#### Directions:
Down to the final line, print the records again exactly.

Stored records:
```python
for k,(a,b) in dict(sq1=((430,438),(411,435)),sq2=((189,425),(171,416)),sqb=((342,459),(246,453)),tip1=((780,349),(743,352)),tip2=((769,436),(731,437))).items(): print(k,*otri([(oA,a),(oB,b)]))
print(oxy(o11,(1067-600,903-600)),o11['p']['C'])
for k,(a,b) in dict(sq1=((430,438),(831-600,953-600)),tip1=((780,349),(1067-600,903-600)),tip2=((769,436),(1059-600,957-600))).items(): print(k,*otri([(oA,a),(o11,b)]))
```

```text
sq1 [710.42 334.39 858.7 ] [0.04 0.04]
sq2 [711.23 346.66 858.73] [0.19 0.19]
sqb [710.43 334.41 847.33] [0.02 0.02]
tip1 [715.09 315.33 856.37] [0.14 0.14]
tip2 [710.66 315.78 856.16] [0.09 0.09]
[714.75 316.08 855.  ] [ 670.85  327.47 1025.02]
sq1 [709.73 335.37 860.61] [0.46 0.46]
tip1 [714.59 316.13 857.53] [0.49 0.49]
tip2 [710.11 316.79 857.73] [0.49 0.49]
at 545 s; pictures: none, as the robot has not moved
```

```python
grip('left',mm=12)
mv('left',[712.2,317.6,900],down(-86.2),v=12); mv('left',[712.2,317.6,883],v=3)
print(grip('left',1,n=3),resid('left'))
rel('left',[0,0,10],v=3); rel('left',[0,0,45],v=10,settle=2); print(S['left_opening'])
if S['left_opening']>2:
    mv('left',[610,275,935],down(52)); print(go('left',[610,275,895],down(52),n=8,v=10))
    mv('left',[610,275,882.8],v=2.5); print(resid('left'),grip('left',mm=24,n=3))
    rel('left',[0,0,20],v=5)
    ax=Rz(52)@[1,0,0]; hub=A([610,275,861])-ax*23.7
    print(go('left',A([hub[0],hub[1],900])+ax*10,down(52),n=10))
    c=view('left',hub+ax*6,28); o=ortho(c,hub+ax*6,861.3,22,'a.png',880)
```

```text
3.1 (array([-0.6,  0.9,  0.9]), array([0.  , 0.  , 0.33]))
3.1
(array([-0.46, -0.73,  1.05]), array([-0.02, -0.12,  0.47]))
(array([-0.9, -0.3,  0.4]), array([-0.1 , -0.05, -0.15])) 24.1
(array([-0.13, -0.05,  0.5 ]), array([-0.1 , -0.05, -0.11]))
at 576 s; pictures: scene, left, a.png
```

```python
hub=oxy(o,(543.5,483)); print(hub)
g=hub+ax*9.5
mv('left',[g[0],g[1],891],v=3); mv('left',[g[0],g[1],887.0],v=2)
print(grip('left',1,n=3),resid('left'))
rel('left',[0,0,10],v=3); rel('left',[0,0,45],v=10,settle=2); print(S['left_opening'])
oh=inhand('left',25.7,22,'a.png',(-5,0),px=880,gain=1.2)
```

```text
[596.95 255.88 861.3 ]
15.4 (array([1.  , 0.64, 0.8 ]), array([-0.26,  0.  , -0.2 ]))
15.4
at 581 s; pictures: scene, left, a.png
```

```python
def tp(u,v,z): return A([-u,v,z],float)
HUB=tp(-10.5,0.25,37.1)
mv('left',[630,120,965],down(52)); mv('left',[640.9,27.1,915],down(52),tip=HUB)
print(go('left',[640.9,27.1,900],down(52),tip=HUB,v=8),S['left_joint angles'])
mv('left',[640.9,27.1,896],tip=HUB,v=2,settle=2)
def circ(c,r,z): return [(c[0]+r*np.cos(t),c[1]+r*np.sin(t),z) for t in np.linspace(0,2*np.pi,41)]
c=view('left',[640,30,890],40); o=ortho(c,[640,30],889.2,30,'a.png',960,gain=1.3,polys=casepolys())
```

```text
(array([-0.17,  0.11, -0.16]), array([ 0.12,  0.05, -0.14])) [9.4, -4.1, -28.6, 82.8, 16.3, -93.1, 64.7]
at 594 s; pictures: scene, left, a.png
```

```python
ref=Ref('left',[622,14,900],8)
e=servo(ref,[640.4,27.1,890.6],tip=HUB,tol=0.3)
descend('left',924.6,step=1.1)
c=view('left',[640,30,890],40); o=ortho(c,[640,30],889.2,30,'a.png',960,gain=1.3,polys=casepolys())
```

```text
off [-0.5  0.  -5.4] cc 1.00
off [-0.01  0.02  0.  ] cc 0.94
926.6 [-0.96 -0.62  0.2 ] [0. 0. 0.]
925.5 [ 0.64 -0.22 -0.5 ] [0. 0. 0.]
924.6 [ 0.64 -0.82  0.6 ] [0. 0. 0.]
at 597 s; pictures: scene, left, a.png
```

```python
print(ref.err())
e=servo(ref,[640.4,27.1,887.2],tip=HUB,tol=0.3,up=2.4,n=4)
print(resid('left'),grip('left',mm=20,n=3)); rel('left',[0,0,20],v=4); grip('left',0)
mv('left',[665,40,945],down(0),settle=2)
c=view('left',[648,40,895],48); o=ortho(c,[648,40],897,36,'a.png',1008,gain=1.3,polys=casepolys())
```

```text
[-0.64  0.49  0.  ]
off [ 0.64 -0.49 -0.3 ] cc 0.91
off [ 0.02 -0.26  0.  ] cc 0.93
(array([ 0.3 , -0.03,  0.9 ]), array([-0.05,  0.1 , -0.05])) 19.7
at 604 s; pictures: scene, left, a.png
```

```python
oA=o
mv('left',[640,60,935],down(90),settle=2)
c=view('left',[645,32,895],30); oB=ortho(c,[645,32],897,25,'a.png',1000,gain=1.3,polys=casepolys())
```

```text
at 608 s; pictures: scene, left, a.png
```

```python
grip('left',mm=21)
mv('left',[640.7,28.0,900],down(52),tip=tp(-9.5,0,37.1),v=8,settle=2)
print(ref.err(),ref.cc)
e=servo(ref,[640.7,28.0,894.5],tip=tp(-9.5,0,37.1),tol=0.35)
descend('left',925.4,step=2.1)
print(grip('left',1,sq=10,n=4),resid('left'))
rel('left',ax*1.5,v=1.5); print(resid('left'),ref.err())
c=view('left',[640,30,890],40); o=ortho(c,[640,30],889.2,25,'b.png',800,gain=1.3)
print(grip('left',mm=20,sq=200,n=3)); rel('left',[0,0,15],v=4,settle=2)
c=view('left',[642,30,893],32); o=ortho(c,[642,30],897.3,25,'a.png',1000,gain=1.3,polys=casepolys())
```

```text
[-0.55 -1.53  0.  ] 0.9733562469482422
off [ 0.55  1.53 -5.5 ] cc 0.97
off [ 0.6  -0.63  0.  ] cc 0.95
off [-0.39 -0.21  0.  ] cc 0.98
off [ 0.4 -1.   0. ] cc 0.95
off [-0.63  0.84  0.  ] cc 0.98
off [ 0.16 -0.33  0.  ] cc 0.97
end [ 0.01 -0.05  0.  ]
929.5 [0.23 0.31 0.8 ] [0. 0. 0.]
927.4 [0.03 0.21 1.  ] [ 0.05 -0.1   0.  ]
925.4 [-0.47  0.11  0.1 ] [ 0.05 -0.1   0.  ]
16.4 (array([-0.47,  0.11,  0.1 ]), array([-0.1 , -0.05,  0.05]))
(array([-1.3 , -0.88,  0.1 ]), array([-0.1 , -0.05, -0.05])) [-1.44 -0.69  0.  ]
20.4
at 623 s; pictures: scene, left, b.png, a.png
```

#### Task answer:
```python
for k,(a,b) in dict(sq1=((430,438),(411,435)),sq2=((189,425),(171,416)),sqb=((342,459),(246,453)),tip1=((780,349),(743,352)),tip2=((769,436),(731,437))).items(): print(k,*otri([(oA,a),(oB,b)]))
print(oxy(o11,(1067-600,903-600)),o11['p']['C'])
for k,(a,b) in dict(sq1=((430,438),(831-600,953-600)),tip1=((780,349),(1067-600,903-600)),tip2=((769,436),(1059-600,957-600))).items(): print(k,*otri([(oA,a),(o11,b)]))
```

```text
sq1 [710.42 334.39 858.7 ] [0.04 0.04]
sq2 [711.23 346.66 858.73] [0.19 0.19]
sqb [710.43 334.41 847.33] [0.02 0.02]
tip1 [715.09 315.33 856.37] [0.14 0.14]
tip2 [710.66 315.78 856.16] [0.09 0.09]
[714.75 316.08 855.  ] [ 670.85  327.47 1025.02]
sq1 [709.73 335.37 860.61] [0.46 0.46]
tip1 [714.59 316.13 857.53] [0.49 0.49]
tip2 [710.11 316.79 857.73] [0.49 0.49]
at 545 s; pictures: none, as the robot has not moved
```

```python
grip('left',mm=12)
mv('left',[712.2,317.6,900],down(-86.2),v=12); mv('left',[712.2,317.6,883],v=3)
print(grip('left',1,n=3),resid('left'))
rel('left',[0,0,10],v=3); rel('left',[0,0,45],v=10,settle=2); print(S['left_opening'])
if S['left_opening']>2:
    mv('left',[610,275,935],down(52)); print(go('left',[610,275,895],down(52),n=8,v=10))
    mv('left',[610,275,882.8],v=2.5); print(resid('left'),grip('left',mm=24,n=3))
    rel('left',[0,0,20],v=5)
    ax=Rz(52)@[1,0,0]; hub=A([610,275,861])-ax*23.7
    print(go('left',A([hub[0],hub[1],900])+ax*10,down(52),n=10))
    c=view('left',hub+ax*6,28); o=ortho(c,hub+ax*6,861.3,22,'a.png',880)
```

```text
3.1 (array([-0.6,  0.9,  0.9]), array([0.  , 0.  , 0.33]))
3.1
(array([-0.46, -0.73,  1.05]), array([-0.02, -0.12,  0.47]))
(array([-0.9, -0.3,  0.4]), array([-0.1 , -0.05, -0.15])) 24.1
(array([-0.13, -0.05,  0.5 ]), array([-0.1 , -0.05, -0.11]))
at 576 s; pictures: scene, left, a.png
```

```python
hub=oxy(o,(543.5,483)); print(hub)
g=hub+ax*9.5
mv('left',[g[0],g[1],891],v=3); mv('left',[g[0],g[1],887.0],v=2)
print(grip('left',1,n=3),resid('left'))
rel('left',[0,0,10],v=3); rel('left',[0,0,45],v=10,settle=2); print(S['left_opening'])
oh=inhand('left',25.7,22,'a.png',(-5,0),px=880,gain=1.2)
```

```text
[596.95 255.88 861.3 ]
15.4 (array([1.  , 0.64, 0.8 ]), array([-0.26,  0.  , -0.2 ]))
15.4
at 581 s; pictures: scene, left, a.png
```

```python
def tp(u,v,z): return A([-u,v,z],float)
HUB=tp(-10.5,0.25,37.1)
mv('left',[630,120,965],down(52)); mv('left',[640.9,27.1,915],down(52),tip=HUB)
print(go('left',[640.9,27.1,900],down(52),tip=HUB,v=8),S['left_joint angles'])
mv('left',[640.9,27.1,896],tip=HUB,v=2,settle=2)
def circ(c,r,z): return [(c[0]+r*np.cos(t),c[1]+r*np.sin(t),z) for t in np.linspace(0,2*np.pi,41)]
c=view('left',[640,30,890],40); o=ortho(c,[640,30],889.2,30,'a.png',960,gain=1.3,polys=casepolys())
```

```text
(array([-0.17,  0.11, -0.16]), array([ 0.12,  0.05, -0.14])) [9.4, -4.1, -28.6, 82.8, 16.3, -93.1, 64.7]
at 594 s; pictures: scene, left, a.png
```

```python
ref=Ref('left',[622,14,900],8)
e=servo(ref,[640.4,27.1,890.6],tip=HUB,tol=0.3)
descend('left',924.6,step=1.1)
c=view('left',[640,30,890],40); o=ortho(c,[640,30],889.2,30,'a.png',960,gain=1.3,polys=casepolys())
```

```text
off [-0.5  0.  -5.4] cc 1.00
off [-0.01  0.02  0.  ] cc 0.94
926.6 [-0.96 -0.62  0.2 ] [0. 0. 0.]
925.5 [ 0.64 -0.22 -0.5 ] [0. 0. 0.]
924.6 [ 0.64 -0.82  0.6 ] [0. 0. 0.]
at 597 s; pictures: scene, left, a.png
```

```python
print(ref.err())
e=servo(ref,[640.4,27.1,887.2],tip=HUB,tol=0.3,up=2.4,n=4)
print(resid('left'),grip('left',mm=20,n=3)); rel('left',[0,0,20],v=4); grip('left',0)
mv('left',[665,40,945],down(0),settle=2)
c=view('left',[648,40,895],48); o=ortho(c,[648,40],897,36,'a.png',1008,gain=1.3,polys=casepolys())
```

```text
[-0.64  0.49  0.  ]
off [ 0.64 -0.49 -0.3 ] cc 0.91
off [ 0.02 -0.26  0.  ] cc 0.93
(array([ 0.3 , -0.03,  0.9 ]), array([-0.05,  0.1 , -0.05])) 19.7
at 604 s; pictures: scene, left, a.png
```

```python
oA=o
mv('left',[640,60,935],down(90),settle=2)
c=view('left',[645,32,895],30); oB=ortho(c,[645,32],897,25,'a.png',1000,gain=1.3,polys=casepolys())
```

```text
at 608 s; pictures: scene, left, a.png
```

```python
grip('left',mm=21)
mv('left',[640.7,28.0,900],down(52),tip=tp(-9.5,0,37.1),v=8,settle=2)
print(ref.err(),ref.cc)
e=servo(ref,[640.7,28.0,894.5],tip=tp(-9.5,0,37.1),tol=0.35)
descend('left',925.4,step=2.1)
print(grip('left',1,sq=10,n=4),resid('left'))
rel('left',ax*1.5,v=1.5); print(resid('left'),ref.err())
c=view('left',[640,30,890],40); o=ortho(c,[640,30],889.2,25,'b.png',800,gain=1.3)
print(grip('left',mm=20,sq=200,n=3)); rel('left',[0,0,15],v=4,settle=2)
c=view('left',[642,30,893],32); o=ortho(c,[642,30],897.3,25,'a.png',1000,gain=1.3,polys=casepolys())
```

```text
[-0.55 -1.53  0.  ] 0.9733562469482422
off [ 0.55  1.53 -5.5 ] cc 0.97
off [ 0.6  -0.63  0.  ] cc 0.95
off [-0.39 -0.21  0.  ] cc 0.98
off [ 0.4 -1.   0. ] cc 0.95
off [-0.63  0.84  0.  ] cc 0.98
off [ 0.16 -0.33  0.  ] cc 0.97
end [ 0.01 -0.05  0.  ]
929.5 [0.23 0.31 0.8 ] [0. 0. 0.]
927.4 [0.03 0.21 1.  ] [ 0.05 -0.1   0.  ]
925.4 [-0.47  0.11  0.1 ] [ 0.05 -0.1   0.  ]
16.4 (array([-0.47,  0.11,  0.1 ]), array([-0.1 , -0.05,  0.05]))
(array([-1.3 , -0.88,  0.1 ]), array([-0.1 , -0.05, -0.05])) [-1.44 -0.69  0.  ]
20.4
at 623 s; pictures: scene, left, b.png, a.png
```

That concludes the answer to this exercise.